Altes Modell: Vertraue dem Benutzer

Neues Modell: Vertraue der Mathematik

Verifizierbare digitale Berechtigungsnachweise (VDCs) ermöglichen es Benutzern, Mitarbeitern und Systemen, kryptografisch signierte, datenschutzfreundliche Nachweise über Identität, Autorisierung, Zugehörigkeit oder Wissen vorzulegen.
 

Legacy-Identität

Verifizierbare Identität

Statische, zentrale Behauptungen

Portable, kryptografisch verifizierbare digitale Anmeldeinformationen

Vertrauen Sie dem Aussteller

Vertrauen Sie dem kryptografischen Beweis

Federated SSO

Von Benutzern verwaltete digitale Wallets

Zentrale Honeypots

Verteilte, einwilligungsbasierte Vertrauensstellung


Diese Modelle machen eine ständige Neuüberprüfung überflüssig und ermöglichen eine Zugriffskontrolle, die portabel, programmierbar und nachweisbar ist, ohne unnötig sensible Daten preiszugeben.

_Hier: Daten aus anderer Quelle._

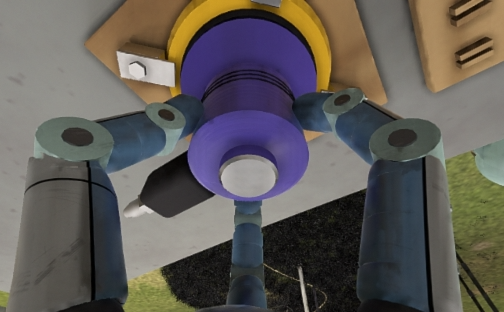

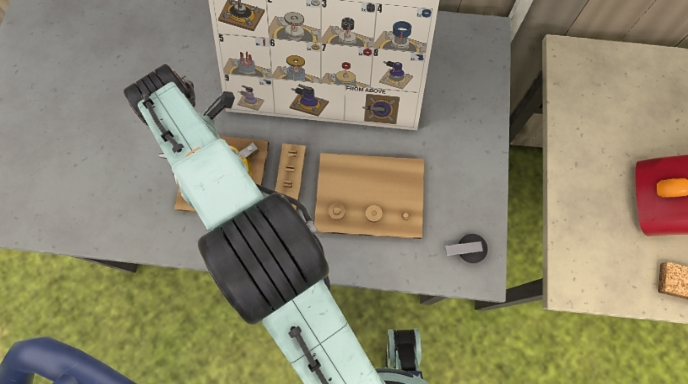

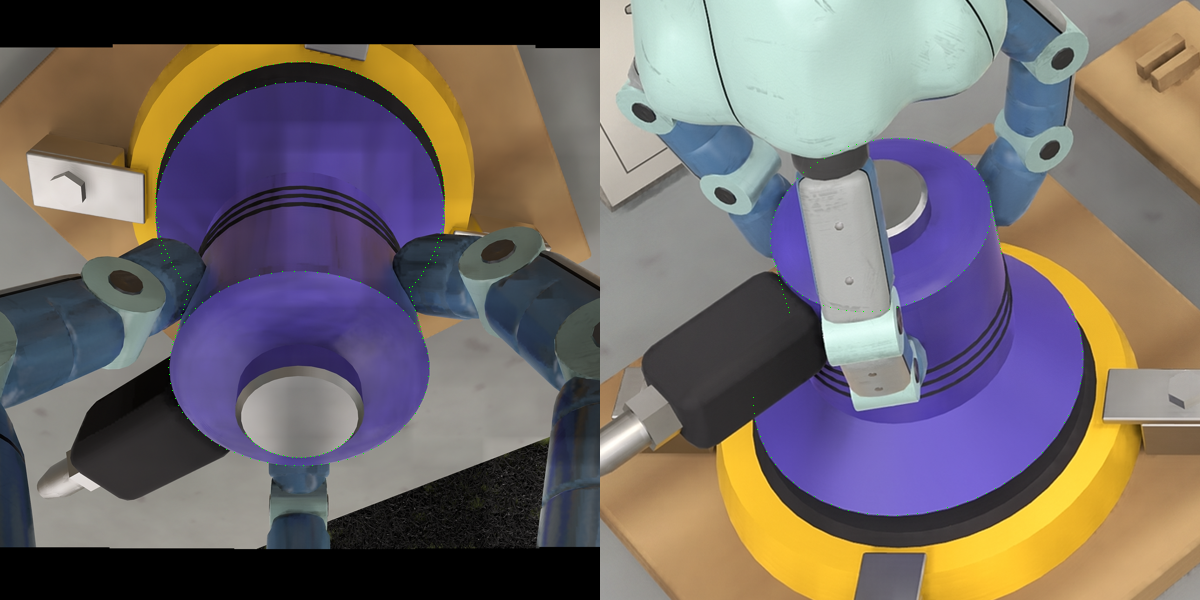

Warum das wichtiger ist denn je

Wir treten in einen entscheidenden Moment für die Weiterentwicklung von Sicherheitstechnologien und Best Practices ein, um eine stärkere menschliche Identität in die digitale Sphäre zu heben, damit Dienste Ihre menschliche Identität kryptografisch verifizieren können. Wenn wir nicht handeln, riskieren wir, weiter zurückzufallen:

  • KI bedroht die Identität in großem Maßstab: LLMs können Menschen mit erstaunlichem Realismus imitieren

  • Betrug nimmt rasant zu: Identitätsbasierte Betrugsmaschen werden immer schwerer zu erkennen und teurer zu beheben

  • Die Aufsichtsbehörden greifen ein: Von eIDAS 2.0 in der EU bis hin zu sich entwickelnden Standards in den USA werden Unternehmen bald verpflichtet sein, mehr zu verifizieren – und weniger zu speichern.

Inzwischen fordern die Benutzer Datenschutz, Transparenz und Kontrolle über ihr digitales Selbst. Der Übergang zu einer überprüfbaren, benutzergesteuerten Identität ist kein "Nice-to-have" – er ist unvermeidlich.

Es ist an der Zeit, die Vertrauensschicht zu verstärken

Die gute Nachricht: Wir wissen, wo wir anfangen müssen. Digitales Vertrauen ist kein UX-Problem. Es ist ein strukturelles Problem. Und da KI in den Mainstream kommt, müssen wir mehr Maßnahmen ergreifen, um uns online zu schützen. 

Wir müssen aufhören, alte Modelle nachzurüsten, und stattdessen Identitätssysteme entwickeln, die standardmäßig sicher, standardmäßig portabel und an jedem Touchpoint überprüfbar sind. 

Verifizierbare digitale Berechtigungsnachweise sind mehr als nur eine neue Reihe von Funktionen. Sie sind die Grundlage für eine neue Art von Vertrauen im Internet, eines, das skaliert, schützt und sich anpasst.